Il campionato che ora piace anche ai maschi

È proprio questa crescita che ha prodotto la sollevazione da parte di giocatrici costrette a cercarsi un ingaggio all’estero nel periodo in cui la WNBA va in vacanza. Per arrotondare i guadagni americani. È in questo contesto che Brittney Griner ha avuto problemi in Russia fino a diventare un caso politico-diplomatico con la sua detenzione. 

The Athletic racconta allora in una lunga analisi come il campionato stia vivendo una fase nuova, nella quale sta catturando anche l’attenzione dei ragazzini, nel senso di maschi. Brennan Hubbard, 11 anni, viene descritto con la sua storia come il ritratto di una nuova generazione di tifosi. Tre anni fa, la prima partita WNBA vista al palazzetto ha stregato lui e suo padre. Da allora, la passione è diventata un rito di famiglia. Quest’anno, per il suo compleanno, al posto della festa c’è stato il regalo di due biglietti per la finale. 

Non è più considerato poco cool per un ragazzo tifare per le donne, scrive Ben Pickman, sottolineando come la lega nata nel 1996 stia finalmente occupando lo spazio culturale che le spetta. Il cambiamento si vede sugli spalti: bambini che piangono di gioia per un paio di scarpe regalate da Sabrina Ionescu, ragazzi in coda per un autografo di Angel Reese o Caitlin Clark, padri e figli uniti sotto lo stesso logo. «Il basket femminile è diventato culturalmente centrale come mai prima» osserva la sociologa Rachel Allison.

Dietro l’entusiasmo c’è una strategia. Squadre come le Dallas Wings e le Connecticut Sun hanno moltiplicato i loro camp estivi e le loro accademie giovanili, creando un legame diretto con le comunità locali. Sam Zussman, CEO di Brooklyn Sports and Entertainment, lo definisce «un passo audace per dare potere ai giovani attraverso lo sport». Un linguaggio da corporate America, sottolinea The Athletic, ma con effetti concreti: la fascia under-18 di pubblico ha più che raddoppiato la presenza tra gli spettatori a partire dal 2021.

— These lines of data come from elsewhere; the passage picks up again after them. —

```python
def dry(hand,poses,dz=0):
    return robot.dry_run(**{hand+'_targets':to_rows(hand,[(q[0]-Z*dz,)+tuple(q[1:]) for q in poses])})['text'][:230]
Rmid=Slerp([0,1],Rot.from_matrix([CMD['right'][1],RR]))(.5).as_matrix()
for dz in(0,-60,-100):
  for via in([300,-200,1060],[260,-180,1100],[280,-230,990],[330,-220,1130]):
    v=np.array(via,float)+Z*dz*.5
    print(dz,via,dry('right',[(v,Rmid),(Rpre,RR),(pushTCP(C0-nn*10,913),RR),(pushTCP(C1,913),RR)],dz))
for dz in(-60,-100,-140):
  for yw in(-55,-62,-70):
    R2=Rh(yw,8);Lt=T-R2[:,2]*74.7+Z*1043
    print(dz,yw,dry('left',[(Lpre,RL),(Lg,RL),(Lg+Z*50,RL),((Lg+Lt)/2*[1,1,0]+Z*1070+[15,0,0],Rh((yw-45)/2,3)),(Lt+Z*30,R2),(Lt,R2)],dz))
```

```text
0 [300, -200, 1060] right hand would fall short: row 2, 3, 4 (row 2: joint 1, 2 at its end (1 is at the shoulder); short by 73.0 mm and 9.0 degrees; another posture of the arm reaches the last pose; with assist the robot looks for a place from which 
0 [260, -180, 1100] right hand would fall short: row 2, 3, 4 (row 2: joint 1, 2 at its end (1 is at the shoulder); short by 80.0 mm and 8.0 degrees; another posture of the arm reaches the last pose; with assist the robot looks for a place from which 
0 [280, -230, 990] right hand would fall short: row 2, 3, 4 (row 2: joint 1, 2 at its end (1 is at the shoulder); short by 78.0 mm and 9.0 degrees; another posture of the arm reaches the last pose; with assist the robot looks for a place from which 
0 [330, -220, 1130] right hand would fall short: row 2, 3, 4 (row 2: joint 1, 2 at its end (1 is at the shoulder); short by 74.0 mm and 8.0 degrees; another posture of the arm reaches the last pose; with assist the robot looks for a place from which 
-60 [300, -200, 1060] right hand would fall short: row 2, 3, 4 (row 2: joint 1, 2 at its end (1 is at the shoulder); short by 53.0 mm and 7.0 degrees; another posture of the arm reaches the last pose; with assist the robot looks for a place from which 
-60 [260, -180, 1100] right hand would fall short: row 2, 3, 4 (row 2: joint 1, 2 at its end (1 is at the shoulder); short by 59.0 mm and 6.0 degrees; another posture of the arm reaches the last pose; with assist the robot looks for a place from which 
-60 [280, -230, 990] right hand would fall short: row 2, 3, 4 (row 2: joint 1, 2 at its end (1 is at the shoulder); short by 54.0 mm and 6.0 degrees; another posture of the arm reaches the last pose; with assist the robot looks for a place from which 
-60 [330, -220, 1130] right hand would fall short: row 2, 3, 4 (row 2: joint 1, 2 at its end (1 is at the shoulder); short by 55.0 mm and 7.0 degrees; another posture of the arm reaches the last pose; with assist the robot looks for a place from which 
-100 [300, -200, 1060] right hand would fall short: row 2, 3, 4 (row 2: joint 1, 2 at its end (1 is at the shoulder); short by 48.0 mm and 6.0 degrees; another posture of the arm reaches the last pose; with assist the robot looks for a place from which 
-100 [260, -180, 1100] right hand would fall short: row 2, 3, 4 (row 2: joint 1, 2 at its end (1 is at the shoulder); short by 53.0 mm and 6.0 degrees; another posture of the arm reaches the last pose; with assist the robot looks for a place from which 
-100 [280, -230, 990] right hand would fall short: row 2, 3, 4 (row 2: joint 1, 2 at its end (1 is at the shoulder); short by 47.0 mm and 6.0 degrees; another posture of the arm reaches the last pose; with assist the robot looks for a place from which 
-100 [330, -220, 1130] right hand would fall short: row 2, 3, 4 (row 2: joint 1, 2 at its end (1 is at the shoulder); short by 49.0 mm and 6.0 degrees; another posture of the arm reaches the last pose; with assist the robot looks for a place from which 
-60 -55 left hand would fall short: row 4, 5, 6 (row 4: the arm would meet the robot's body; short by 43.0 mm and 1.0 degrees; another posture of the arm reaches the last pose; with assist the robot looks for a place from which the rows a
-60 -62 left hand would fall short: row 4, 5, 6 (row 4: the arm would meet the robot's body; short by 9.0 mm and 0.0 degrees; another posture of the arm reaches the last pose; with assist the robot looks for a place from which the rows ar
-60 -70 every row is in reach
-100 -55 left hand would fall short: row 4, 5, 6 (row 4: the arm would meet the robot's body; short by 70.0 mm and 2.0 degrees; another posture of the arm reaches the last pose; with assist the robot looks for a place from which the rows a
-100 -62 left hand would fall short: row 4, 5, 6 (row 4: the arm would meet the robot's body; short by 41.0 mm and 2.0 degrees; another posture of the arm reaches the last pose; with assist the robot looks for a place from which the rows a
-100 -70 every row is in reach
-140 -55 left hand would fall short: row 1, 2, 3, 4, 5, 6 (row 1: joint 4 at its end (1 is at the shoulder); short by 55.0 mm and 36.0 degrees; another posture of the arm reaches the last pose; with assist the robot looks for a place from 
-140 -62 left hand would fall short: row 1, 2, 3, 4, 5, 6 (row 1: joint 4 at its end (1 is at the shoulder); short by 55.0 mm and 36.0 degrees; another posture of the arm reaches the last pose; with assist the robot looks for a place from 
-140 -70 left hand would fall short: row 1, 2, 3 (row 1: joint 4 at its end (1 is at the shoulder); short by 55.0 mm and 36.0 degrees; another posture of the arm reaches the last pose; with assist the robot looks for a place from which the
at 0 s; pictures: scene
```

Ben Pickman insiste su un punto: questo pubblico è la chiave del futuro. «Le famiglie sono tra i gruppi più importanti per la crescita sostenibile della lega» spiega allora Caiti Donovan, la stratega della WNBA. Chi da bambino aveva assistito alla nascita della lega, oggi torna al palazzo da genitore, con figli e figlie che ignorano ogni distinzione tra basket maschile e femminile. Social media, videogiochi e sneaker hanno fatto il resto. Sabrina Ionescu firma una Nike di culto, Angel Reese campeggia sulla copertina di NBA 2K26, la cultura pop e quella sportiva si parlano.